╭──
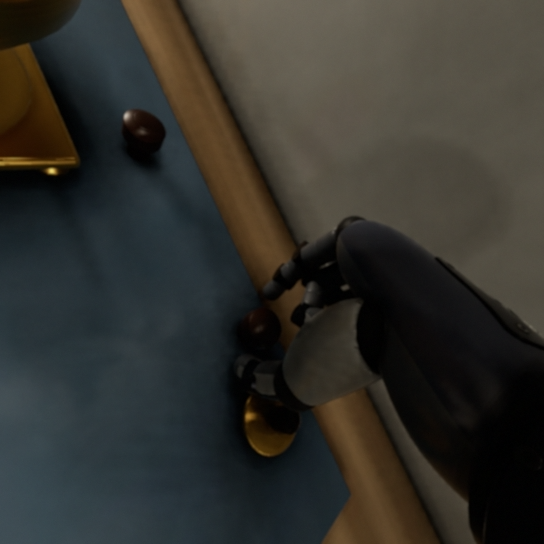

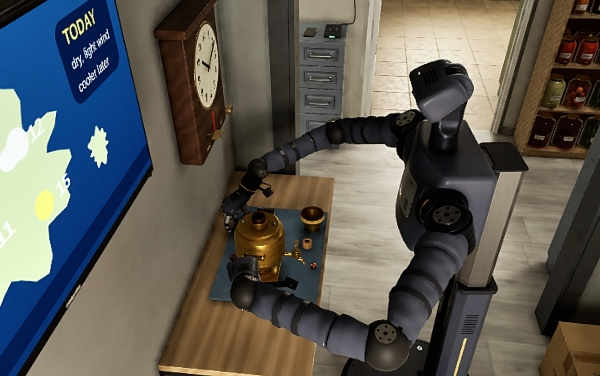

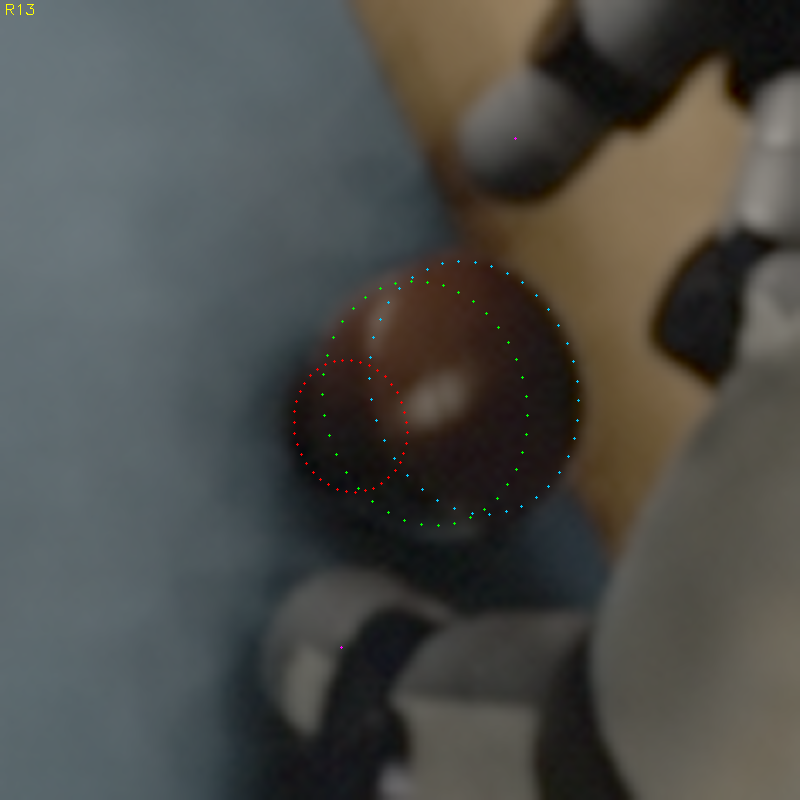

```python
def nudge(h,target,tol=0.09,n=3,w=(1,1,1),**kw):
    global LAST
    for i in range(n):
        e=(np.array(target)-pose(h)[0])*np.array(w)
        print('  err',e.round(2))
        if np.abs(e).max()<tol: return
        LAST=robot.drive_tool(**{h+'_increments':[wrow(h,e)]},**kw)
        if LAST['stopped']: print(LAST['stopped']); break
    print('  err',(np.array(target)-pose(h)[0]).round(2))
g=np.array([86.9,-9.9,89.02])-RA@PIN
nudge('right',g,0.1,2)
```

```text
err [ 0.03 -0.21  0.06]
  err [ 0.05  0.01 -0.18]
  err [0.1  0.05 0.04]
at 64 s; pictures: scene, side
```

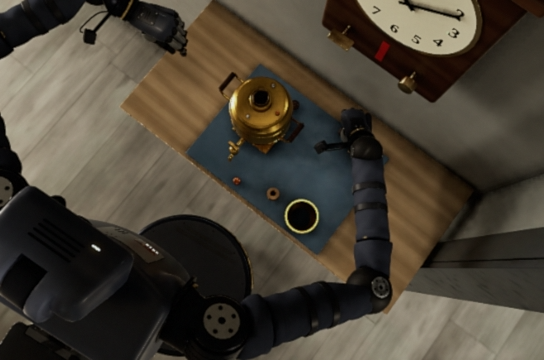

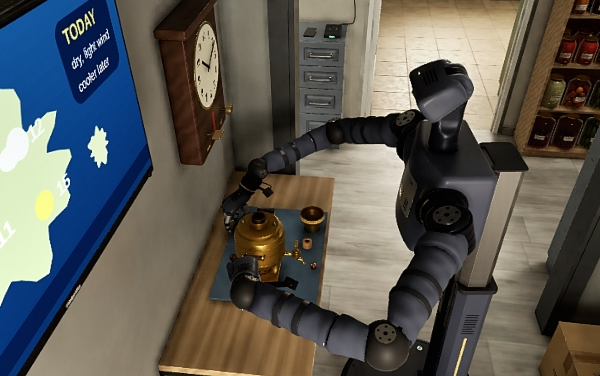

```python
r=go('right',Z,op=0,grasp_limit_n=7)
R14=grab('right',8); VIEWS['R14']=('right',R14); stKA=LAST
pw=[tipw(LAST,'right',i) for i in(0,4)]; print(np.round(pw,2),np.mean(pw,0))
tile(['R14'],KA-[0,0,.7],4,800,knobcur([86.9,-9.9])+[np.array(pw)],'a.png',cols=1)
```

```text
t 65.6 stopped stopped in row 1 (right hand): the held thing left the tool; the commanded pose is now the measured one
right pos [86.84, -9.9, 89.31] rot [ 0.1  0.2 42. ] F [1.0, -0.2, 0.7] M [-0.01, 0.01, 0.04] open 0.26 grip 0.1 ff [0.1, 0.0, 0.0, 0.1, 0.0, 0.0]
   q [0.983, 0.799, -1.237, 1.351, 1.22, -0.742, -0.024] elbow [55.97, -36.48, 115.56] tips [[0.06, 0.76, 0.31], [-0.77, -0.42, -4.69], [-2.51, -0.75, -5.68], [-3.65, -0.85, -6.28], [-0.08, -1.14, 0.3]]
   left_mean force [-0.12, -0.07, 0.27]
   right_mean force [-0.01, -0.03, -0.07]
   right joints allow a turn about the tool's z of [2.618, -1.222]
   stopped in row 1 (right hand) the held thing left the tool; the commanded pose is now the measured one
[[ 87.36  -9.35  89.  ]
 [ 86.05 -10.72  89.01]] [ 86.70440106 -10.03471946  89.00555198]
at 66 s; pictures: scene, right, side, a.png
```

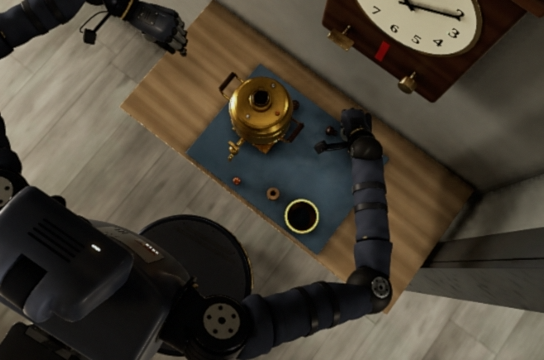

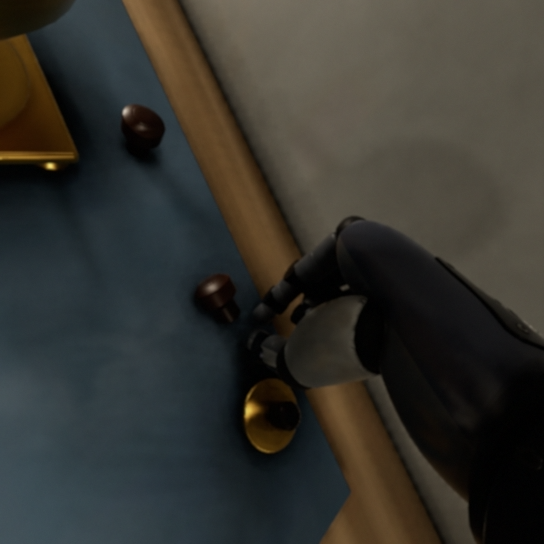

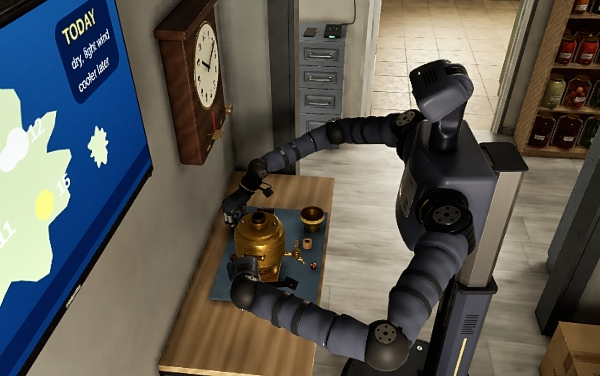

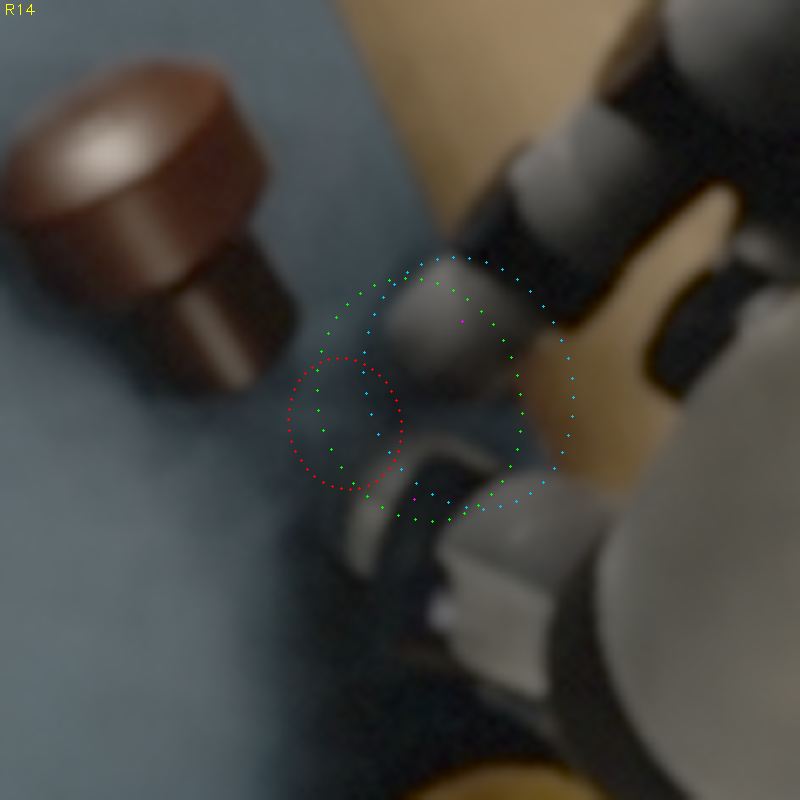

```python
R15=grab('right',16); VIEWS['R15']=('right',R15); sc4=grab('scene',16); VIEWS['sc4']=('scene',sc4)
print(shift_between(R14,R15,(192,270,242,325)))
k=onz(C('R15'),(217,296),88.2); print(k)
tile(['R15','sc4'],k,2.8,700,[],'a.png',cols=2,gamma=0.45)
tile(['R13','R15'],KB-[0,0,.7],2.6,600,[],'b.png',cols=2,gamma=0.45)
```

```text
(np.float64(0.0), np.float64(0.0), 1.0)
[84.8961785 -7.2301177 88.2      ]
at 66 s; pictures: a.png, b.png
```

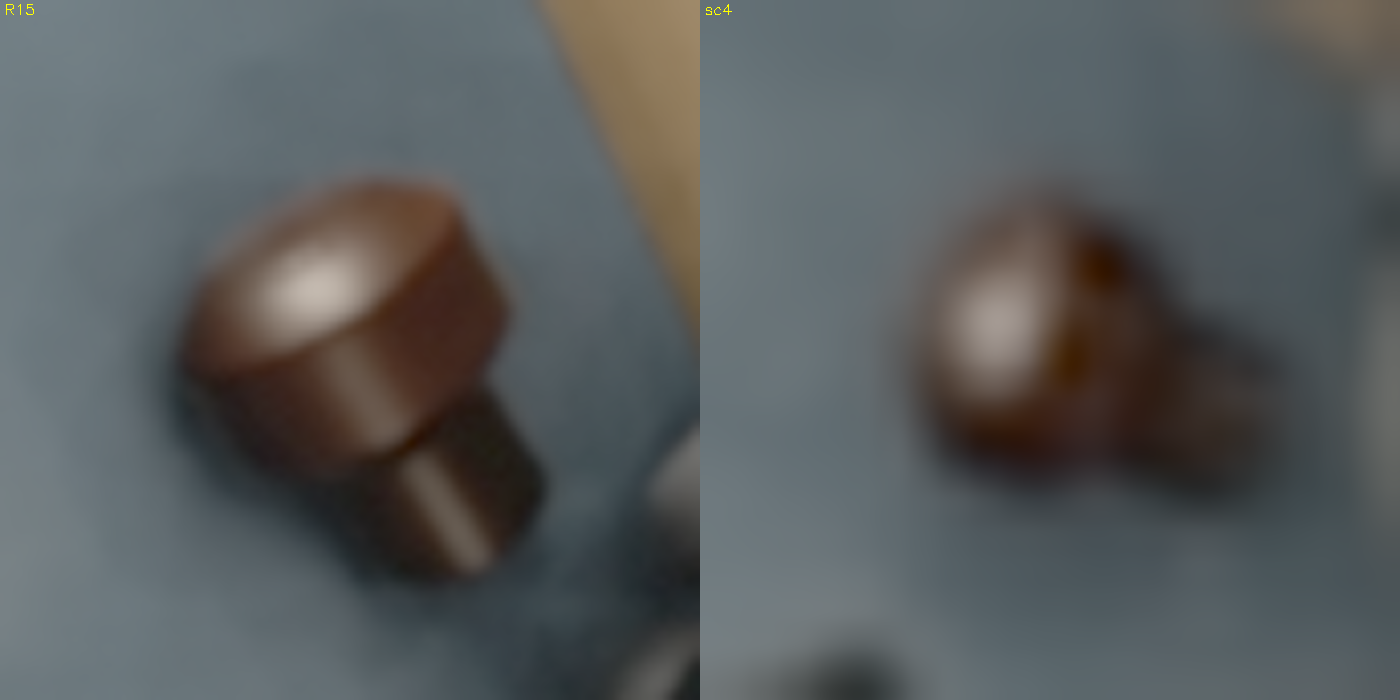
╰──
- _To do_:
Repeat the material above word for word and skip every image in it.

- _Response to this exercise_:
```python
def nudge(h,target,tol=0.09,n=3,w=(1,1,1),**kw):
    global LAST
    for i in range(n):
        e=(np.array(target)-pose(h)[0])*np.array(w)
        print('  err',e.round(2))
        if np.abs(e).max()<tol: return
        LAST=robot.drive_tool(**{h+'_increments':[wrow(h,e)]},**kw)
        if LAST['stopped']: print(LAST['stopped']); break
    print('  err',(np.array(target)-pose(h)[0]).round(2))
g=np.array([86.9,-9.9,89.02])-RA@PIN
nudge('right',g,0.1,2)
```

```text
err [ 0.03 -0.21  0.06]
  err [ 0.05  0.01 -0.18]
  err [0.1  0.05 0.04]
at 64 s; pictures: scene, side
```



```python
r=go('right',Z,op=0,grasp_limit_n=7)
R14=grab('right',8); VIEWS['R14']=('right',R14); stKA=LAST
pw=[tipw(LAST,'right',i) for i in(0,4)]; print(np.round(pw,2),np.mean(pw,0))
tile(['R14'],KA-[0,0,.7],4,800,knobcur([86.9,-9.9])+[np.array(pw)],'a.png',cols=1)
```

```text
t 65.6 stopped stopped in row 1 (right hand): the held thing left the tool; the commanded pose is now the measured one
right pos [86.84, -9.9, 89.31] rot [ 0.1  0.2 42. ] F [1.0, -0.2, 0.7] M [-0.01, 0.01, 0.04] open 0.26 grip 0.1 ff [0.1, 0.0, 0.0, 0.1, 0.0, 0.0]
   q [0.983, 0.799, -1.237, 1.351, 1.22, -0.742, -0.024] elbow [55.97, -36.48, 115.56] tips [[0.06, 0.76, 0.31], [-0.77, -0.42, -4.69], [-2.51, -0.75, -5.68], [-3.65, -0.85, -6.28], [-0.08, -1.14, 0.3]]
   left_mean force [-0.12, -0.07, 0.27]
   right_mean force [-0.01, -0.03, -0.07]
   right joints allow a turn about the tool's z of [2.618, -1.222]
   stopped in row 1 (right hand) the held thing left the tool; the commanded pose is now the measured one
[[ 87.36  -9.35  89.  ]
 [ 86.05 -10.72  89.01]] [ 86.70440106 -10.03471946  89.00555198]
at 66 s; pictures: scene, right, side, a.png
```





```python
R15=grab('right',16); VIEWS['R15']=('right',R15); sc4=grab('scene',16); VIEWS['sc4']=('scene',sc4)
print(shift_between(R14,R15,(192,270,242,325)))
k=onz(C('R15'),(217,296),88.2); print(k)
tile(['R15','sc4'],k,2.8,700,[],'a.png',cols=2,gamma=0.45)
tile(['R13','R15'],KB-[0,0,.7],2.6,600,[],'b.png',cols=2,gamma=0.45)
```

```text
(np.float64(0.0), np.float64(0.0), 1.0)
[84.8961785 -7.2301177 88.2      ]
at 66 s; pictures: a.png, b.png
```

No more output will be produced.